That was what Hecrux had said, once. Why wouldn’t he still mean it?
The homunculus reemerged from another of the open sarcophagi, a row closer to her and to the left.
Hit! Ravaging Homunculus - 6 Slashing
Graverra lashed out on reflex. There was no way she could take this thing by herself. She wasn’t even doing whole damage, but of course the homunculus would be resistant to necrotic damage. Graverra grumbled to herself as she weighed her options; she couldn’t summon back the door for herself, Hecrux wasn’t answering her, but this was what he wanted after all… Graverra had to dodge-roll again before finishing her list, further into the crypt.
Hit! Ravaging Homunculus - 6 Slashing
“You know,” She huffed after hopping back to her feet and taking another slash at the homunculus from its other side. “If I die, my mana goes with me anyway. You said that too!”

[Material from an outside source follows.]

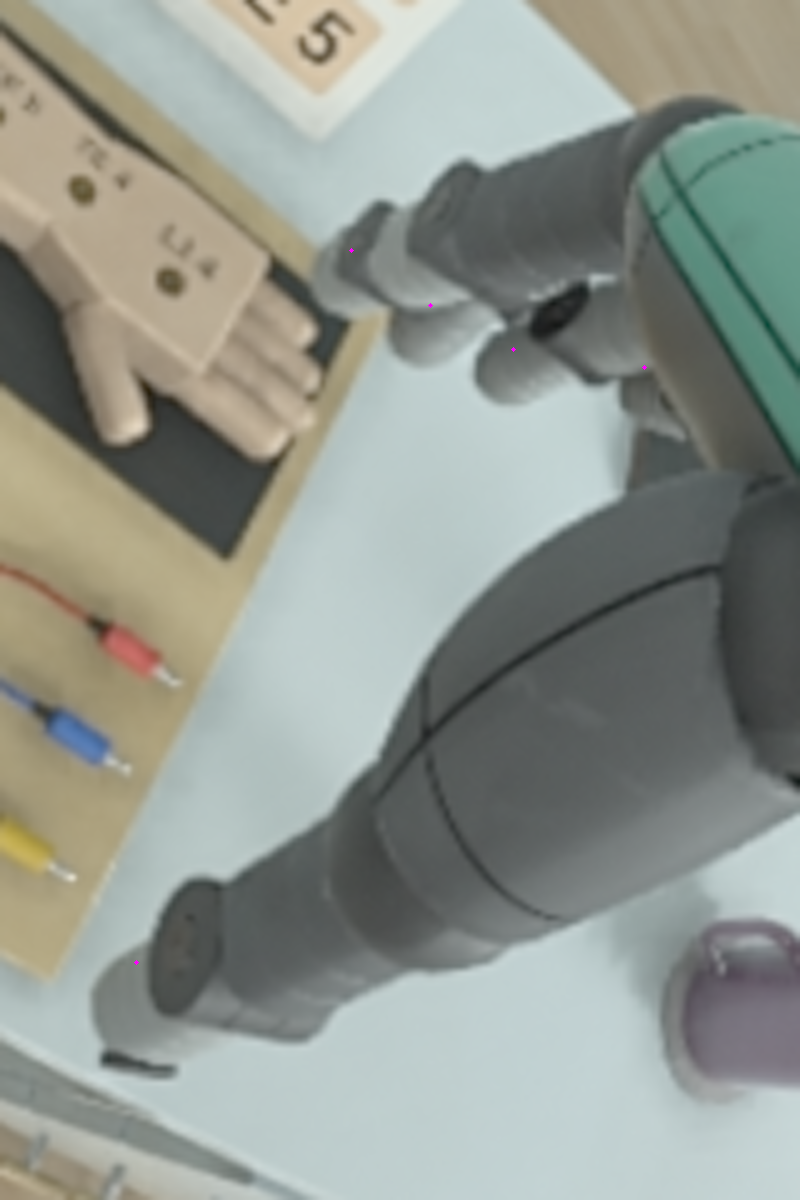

If she couldn’t manage her domain before, then summoning the homunculus’s stats now seemed completely out of the question. She hadn’t seen it before, but it couldn’t be so impossibly high… It was still her dungeon; they were the same level.
Graverra dodged a ham-fisted punch, only to be bowled over by the second.
Graverra Graeme, Bride of the Dungeon Core
350/400
Graverra took the opportunity to remain safe on the ground. Maybe if she just waited it out… She’d never tried that before, in any dungeon she’d been in before. But she’d thought about doing that when she’d first fallen in this one, and look where that had gotten her…
“If you kill me down here, Estremon will have been right about you!” Graverra rolled on her back to shout up at the ceiling. That had to still get to him. She hoped. And anyway, even if Estremon wanted them fighting, wouldn’t one of them killing the other spoil her fun? Or maybe that was only if Graverra managed to kill Hecrux…
The homunculus dipped back into its coffin, popping up further away the next time. Maybe that was meant to be her chance to make a break for it?
Graverra got back to her feet and began to creep back towards the crypt’s entrance. The hulk of patchwork flesh and limbs dropped back under the crypt again, hurrying her further along. It erupted to Graverra’s right. She skittered left, certain that she had figured out the homunculus’s reach.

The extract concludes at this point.